Sepanjang prosesnya, kuantitas dan kualitas kakao Indonesia terus menerus diuji. Selama beberapa tahun lalu, Indonesia pernah masuk dalam lima besar negara pengekspor kakao dunia. Keberadaan kakao di Indonesia tidak dimulai dalam waktu sekejap. Perjalanannya cukup panjang, sudah dijajaki sejak zaman kolonial dan bertahan hingga kini.
Setijati D Sastrapradja dalam buku Perjalanan Panjang Tanaman Indonesia (2012) mengatakan, kakao bukanlah tanaman asli Indonesia. Tanaman tersebut berasal dari dataran rendah kawasan Amerika Selatan, seperti Peru, Ekuador, Colombia, dan Brasil. Orang-orang Indian Amerika sejak ribuan tahun lalu sudah mengonsumsi biji kakao. Sekitar abad ke-16, orang Spanyol disebut sebagai bangsa yang pertama kali memperkenalkan kakao keluar dari daerah asalnya.
biji cokelat dibawa masuk oleh orang Spanyol dari Meksiko saat pendaratan di Kepulauan Sangir, Sulawesi Utara
Tanaman kakao (Theobroma Cacao L) diperkirakan masuk ke wilayah Nusantara sekitar abad ke-16. Pada buku Komoditi Kakao: Peranannya dalam Perekonomian IndonesiaI (1995), Dr James J Spillane menjelaskan, biji cokelat dibawa masuk oleh orang Spanyol dari Meksiko saat pendaratan di Kepulauan Sangir, Sulawesi Utara. Awalnya tanaman kakao dikenal sebagai tanaman pekarangan dan nilai komersialnya belum diutamakan. Pengembangan potensi pun dilakukan dengan penanaman kakao dalam skala perkebunan di sejumlah daerah di Indonesia, yakni di Minahasa sekitar tahun 1780 hingga Ambon dan Seram (1858). Akan tetapi, perkebunan ini tidak berlangsung lama karena serangan hama.
Di Pulau Jawa, kakao ditanam sebagai tanaman hias di kebun para pejabat Belanda. Selanjutnya, biji-biji tersebut mulai tersebar meluas ke kebun sekitar warga. Dahulu kakao memang tak semoncer komoditas kopi. Pohonnya hanya ditanam di antara perkebunan kopi. Pada kurun 1850 hingga 1880, hasil panen kopi dalam negeri sangat berjaya. Bahkan, Indonesia pernah menjadi negara penghasil kopi jenis arabika terbesar di dunia. Akan tetapi, penyakit gugur daun membuat perkebunan kopi merapuh. Produksinya turun drastis, kopi tak menarik lagi untuk ditanam sekitar tahun 1879.
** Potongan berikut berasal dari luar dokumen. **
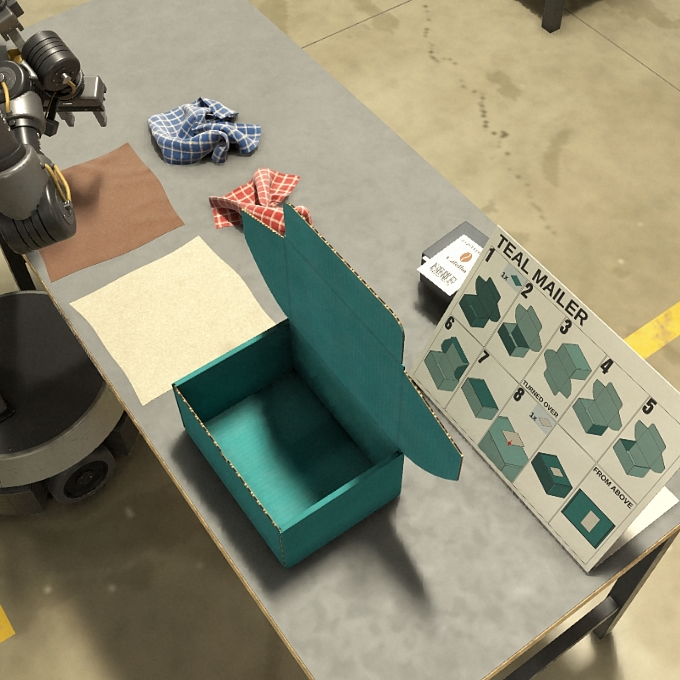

Setelah kopi meredup, barulah kakao dilirik sebagai komoditas yang menarik ditanam. Perkebunan kakao gencar dilakukan sepanjang Jawa Barat hingga Jawa Timur. Lagi-lagi, tanaman kakao tak bertahan lama karena serangan hama cacao moth (Aerocercorps cramerellea Sn dan Helopeltis sp) yang tak terkendali pada awal abad ke-19. Hingga tahun 1930, perkebunan kakao di sepanjang Jawa pun dialihkan menjadi perkebunan kopi atau karet.